Discussion in 'Western Martial Arts' started by mattt, Mar 7, 2013.

  1. mattt

    mattt Valued Member

    Looking into the origin of this choke, I came across a rumour that it was seen in medieval times in European arts- has anyone came across any reference to this?
  2. Grass hopper

    Grass hopper Valued Member

    I know of some very advanced German textbooks on medieval hand to hand, but I can't remember the name. It wouldn't suprise me at all if it was there.
  3. mattt

    mattt Valued Member

    I'd appreciate the name if it comes to you.
  4. Ben Gash CLF

    Ben Gash CLF Valued Member

    Leg figure 4 has always existed in CACC, so someone must have figured out how to choke with it at some point. Is Melanson's triangle book out yet? That probably has something to say about it.
  5. Smitfire

    Smitfire Cactus Schlong

    I think in medieval times it was known as "A choke with thine legs so that ones cods doth lie near thou face".
  6. gapjumper

    gapjumper Intentionally left blank

    New keyboard please!
  7. hext

    hext Valued Member

    I'm wondering if you are referring to the "Codex Wallerstein" I've had my eye on this for a while wondering whether its worth it, part b of the book covers grappling...
  8. Mangosteen

    Mangosteen Hold strong not

    in pehlwani/kushti it's used as an inverted triangle from when the opponent has turtled. considering the CACC-pehlwani cross over i thought there might be an associated name

    it's just called a "strangle-hold" in the english as opposed to rear naked which is called a "neck lock"
  9. Langenschwert

    Langenschwert Molon Labe

    I've never seen a triangle in a medieval/renaissance manual. The ground work there tends to be positional in order to GnP or deploy a dagger. I've seen full and half guard, full mount, lots of back mount, and crucifix. Presuamably the idea was to achieve a dominant position and to be able to get up quickly if your opponent has friends. It wouldn't surprise me to see it in old depictions of Pankation (as that was a an unarmed duel without chance of interruption), though that's outside my period of expertise.

    Best regards,

    Last edited: Mar 7, 2013
  10. Langenschwert

    Langenschwert Molon Labe

    The grappling section is extensive and the techniques are very elegant. Whoever wrote it knew his grappling inside and out... definitely a high-grade professional IMO. It is done in a series of set plays. For example, it starts with basic leg pick, then two counters to that. Then what to do if he counters the leg pick by pulling the leg back, etc. It is mostly standup grappling, focusing on a whackload of throws and counters and some joint desctruction as well. There is some striking, nearly all of it open hand, knife hand in particular.

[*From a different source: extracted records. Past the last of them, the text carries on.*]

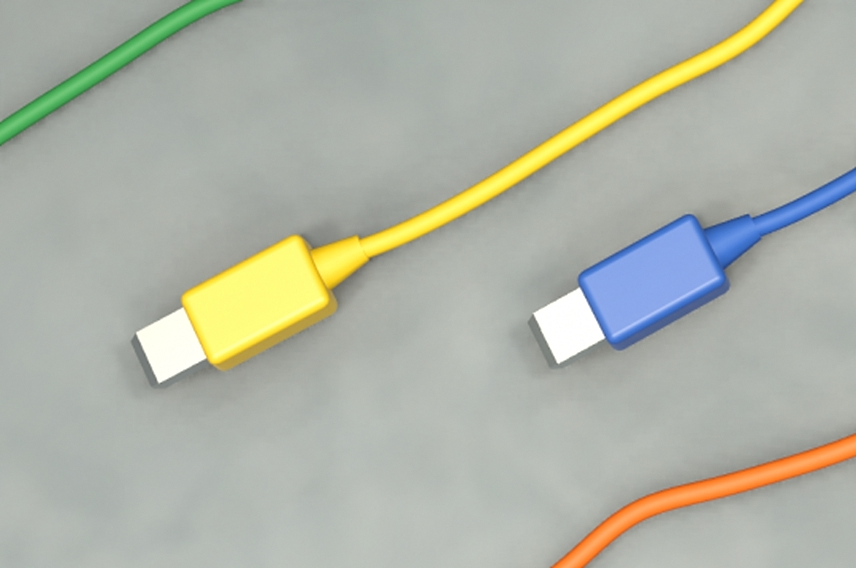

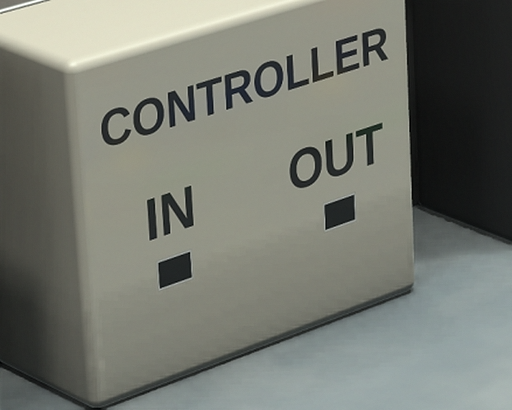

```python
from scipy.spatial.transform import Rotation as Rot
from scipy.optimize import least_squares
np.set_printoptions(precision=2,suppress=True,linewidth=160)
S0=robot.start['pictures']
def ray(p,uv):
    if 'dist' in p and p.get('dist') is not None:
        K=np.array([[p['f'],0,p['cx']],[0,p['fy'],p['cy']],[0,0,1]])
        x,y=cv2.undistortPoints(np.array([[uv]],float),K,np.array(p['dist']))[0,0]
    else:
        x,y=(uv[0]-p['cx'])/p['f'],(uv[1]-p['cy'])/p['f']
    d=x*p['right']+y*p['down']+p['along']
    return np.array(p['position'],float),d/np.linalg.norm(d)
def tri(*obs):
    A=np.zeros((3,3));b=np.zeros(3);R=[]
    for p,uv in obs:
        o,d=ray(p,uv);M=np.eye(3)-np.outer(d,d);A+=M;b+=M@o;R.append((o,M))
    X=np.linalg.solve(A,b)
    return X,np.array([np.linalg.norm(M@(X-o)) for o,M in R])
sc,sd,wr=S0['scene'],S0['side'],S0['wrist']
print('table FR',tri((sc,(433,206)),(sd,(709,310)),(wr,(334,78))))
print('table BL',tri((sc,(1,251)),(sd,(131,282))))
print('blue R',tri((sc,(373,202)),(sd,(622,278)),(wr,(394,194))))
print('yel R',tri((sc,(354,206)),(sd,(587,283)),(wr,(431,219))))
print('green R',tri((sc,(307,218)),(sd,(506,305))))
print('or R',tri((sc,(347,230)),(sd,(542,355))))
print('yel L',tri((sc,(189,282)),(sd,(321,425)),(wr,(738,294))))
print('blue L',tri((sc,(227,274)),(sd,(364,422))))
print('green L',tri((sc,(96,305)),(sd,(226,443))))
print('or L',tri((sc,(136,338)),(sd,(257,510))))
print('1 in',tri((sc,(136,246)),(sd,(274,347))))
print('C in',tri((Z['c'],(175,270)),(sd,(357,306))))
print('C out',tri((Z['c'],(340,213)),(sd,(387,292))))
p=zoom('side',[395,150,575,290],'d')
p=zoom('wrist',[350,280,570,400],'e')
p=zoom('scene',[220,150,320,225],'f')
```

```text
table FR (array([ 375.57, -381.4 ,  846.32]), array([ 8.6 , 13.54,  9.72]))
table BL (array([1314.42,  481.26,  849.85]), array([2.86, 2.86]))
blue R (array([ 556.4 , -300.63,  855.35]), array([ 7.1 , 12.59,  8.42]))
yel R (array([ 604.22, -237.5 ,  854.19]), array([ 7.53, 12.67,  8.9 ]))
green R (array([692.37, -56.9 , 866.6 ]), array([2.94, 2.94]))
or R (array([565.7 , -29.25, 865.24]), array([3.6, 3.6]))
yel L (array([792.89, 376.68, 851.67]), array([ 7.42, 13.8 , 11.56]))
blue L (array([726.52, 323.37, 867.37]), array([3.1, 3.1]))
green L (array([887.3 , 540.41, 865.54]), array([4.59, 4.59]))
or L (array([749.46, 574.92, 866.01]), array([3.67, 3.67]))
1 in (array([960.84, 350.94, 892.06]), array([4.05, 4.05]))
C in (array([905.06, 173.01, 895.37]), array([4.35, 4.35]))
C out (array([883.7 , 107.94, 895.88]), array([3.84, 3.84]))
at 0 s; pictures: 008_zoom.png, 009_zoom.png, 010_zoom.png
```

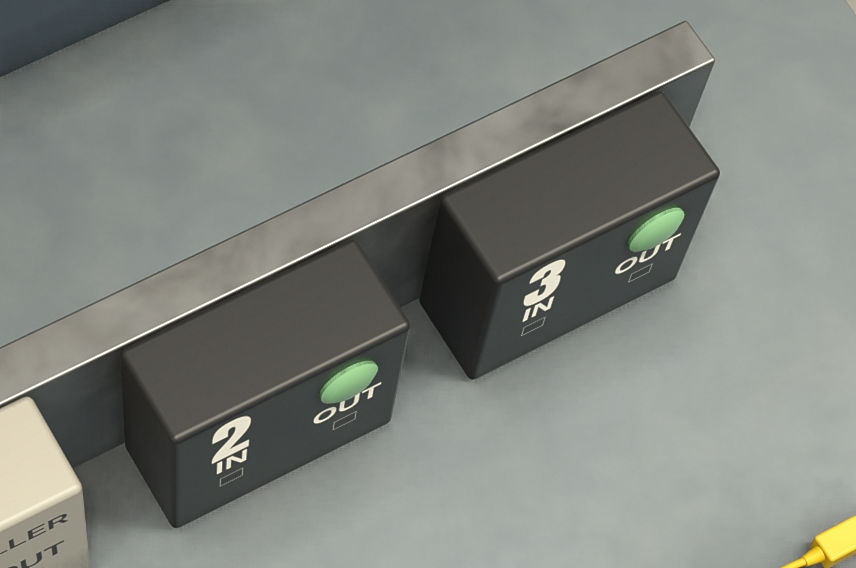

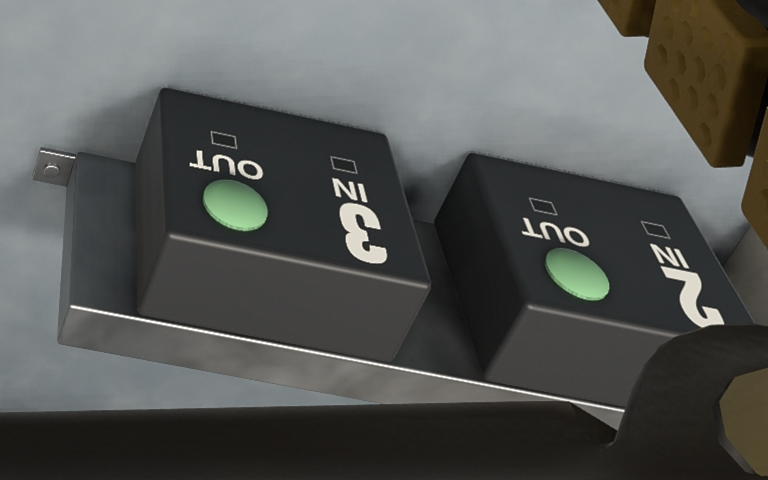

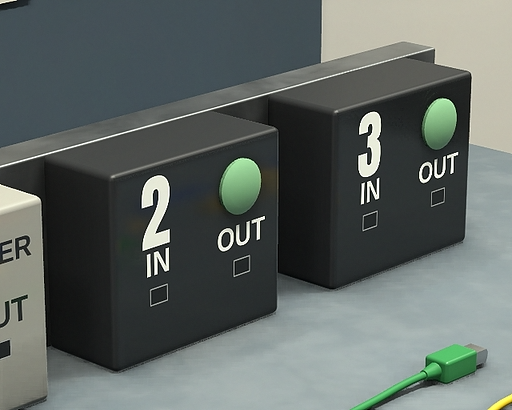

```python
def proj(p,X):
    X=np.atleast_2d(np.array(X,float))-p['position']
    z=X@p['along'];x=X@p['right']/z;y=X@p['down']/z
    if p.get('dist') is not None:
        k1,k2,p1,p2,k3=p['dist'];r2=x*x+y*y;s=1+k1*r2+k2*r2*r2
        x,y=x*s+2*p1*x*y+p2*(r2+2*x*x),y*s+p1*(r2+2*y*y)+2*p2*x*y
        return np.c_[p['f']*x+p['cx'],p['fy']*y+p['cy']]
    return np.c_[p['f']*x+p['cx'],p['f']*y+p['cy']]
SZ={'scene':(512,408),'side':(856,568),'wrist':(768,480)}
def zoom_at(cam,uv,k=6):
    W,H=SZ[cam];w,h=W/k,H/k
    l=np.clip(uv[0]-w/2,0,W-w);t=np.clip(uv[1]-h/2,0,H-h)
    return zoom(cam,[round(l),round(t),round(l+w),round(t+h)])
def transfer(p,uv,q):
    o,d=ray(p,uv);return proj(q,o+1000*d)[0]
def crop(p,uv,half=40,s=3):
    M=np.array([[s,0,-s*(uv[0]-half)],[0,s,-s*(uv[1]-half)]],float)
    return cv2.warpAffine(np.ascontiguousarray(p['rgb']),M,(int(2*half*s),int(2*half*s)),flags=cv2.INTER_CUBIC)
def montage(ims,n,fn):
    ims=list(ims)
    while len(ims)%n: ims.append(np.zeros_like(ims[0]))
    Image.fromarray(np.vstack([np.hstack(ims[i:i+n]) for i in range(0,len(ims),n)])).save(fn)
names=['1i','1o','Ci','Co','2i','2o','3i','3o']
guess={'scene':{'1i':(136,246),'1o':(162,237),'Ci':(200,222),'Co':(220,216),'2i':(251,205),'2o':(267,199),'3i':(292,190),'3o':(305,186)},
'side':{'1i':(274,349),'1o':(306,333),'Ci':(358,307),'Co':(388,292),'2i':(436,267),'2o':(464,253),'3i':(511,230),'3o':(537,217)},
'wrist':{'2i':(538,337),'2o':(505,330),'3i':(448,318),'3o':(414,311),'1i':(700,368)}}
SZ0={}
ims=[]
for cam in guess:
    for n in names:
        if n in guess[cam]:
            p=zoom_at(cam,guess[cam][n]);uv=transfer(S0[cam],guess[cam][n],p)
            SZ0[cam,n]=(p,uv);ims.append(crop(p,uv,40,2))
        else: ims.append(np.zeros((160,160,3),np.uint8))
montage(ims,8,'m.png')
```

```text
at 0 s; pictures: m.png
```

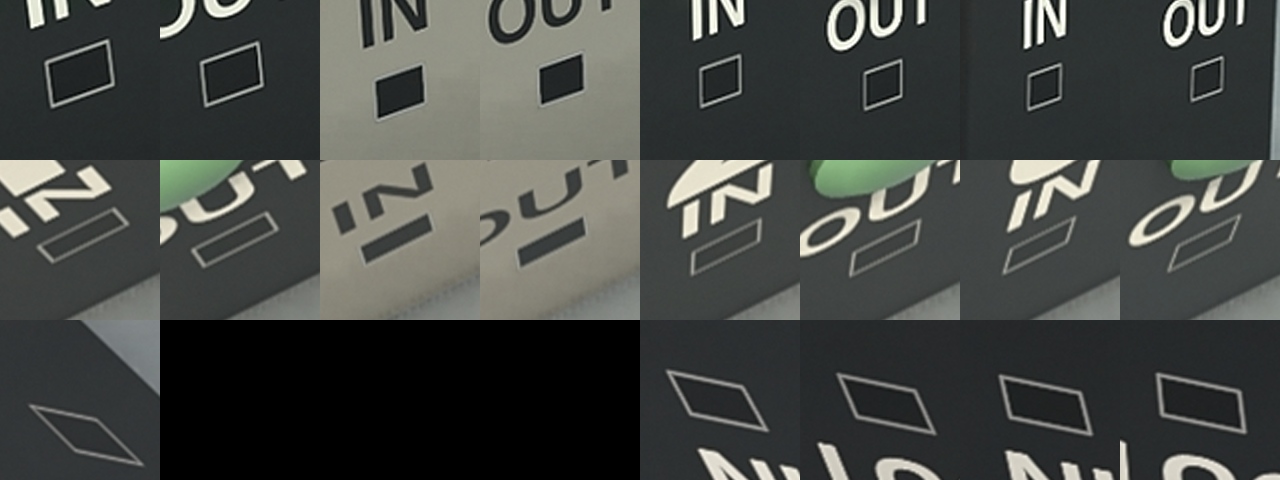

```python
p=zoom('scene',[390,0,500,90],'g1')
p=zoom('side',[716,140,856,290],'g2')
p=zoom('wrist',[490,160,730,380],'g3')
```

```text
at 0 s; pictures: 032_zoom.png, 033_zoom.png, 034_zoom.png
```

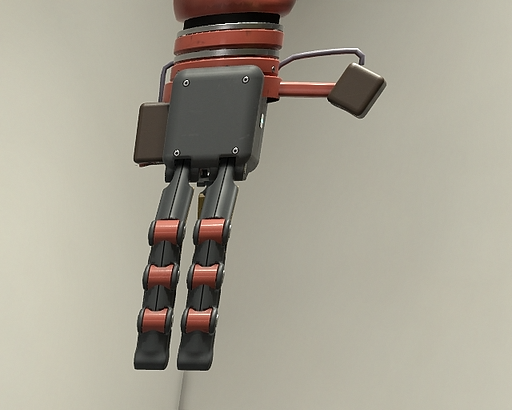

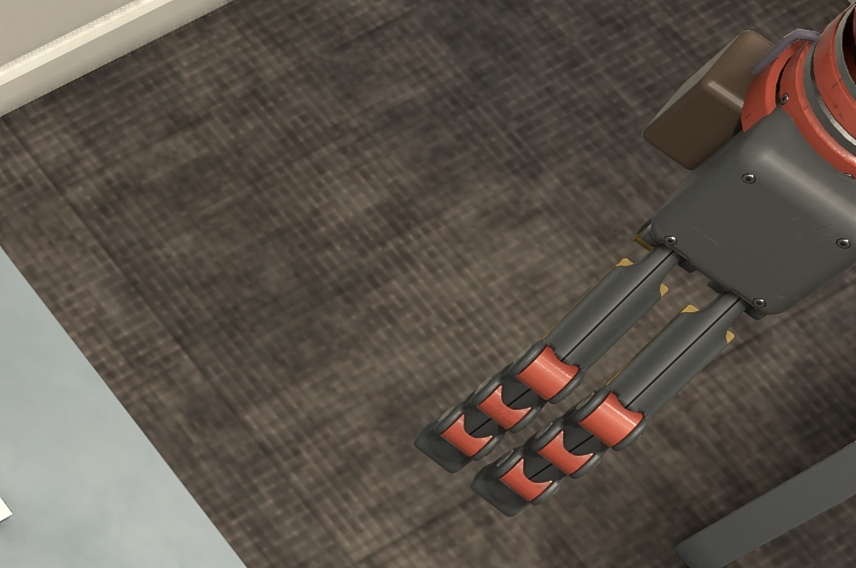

    The Codex Wallerstein is going to form the foundation of our new Ringen (wrestling) curriculum, FWIW. Interpreting the techniques is difficult, but not impossible. You'll need a couple of guys with grappling experience to get the most out of it. The more the merrier, actually. Some of the phrasing is really weird and doesn't flow well in English. Think of it as a hybrid JJJ/Wrestling/Judo system and you should be fine.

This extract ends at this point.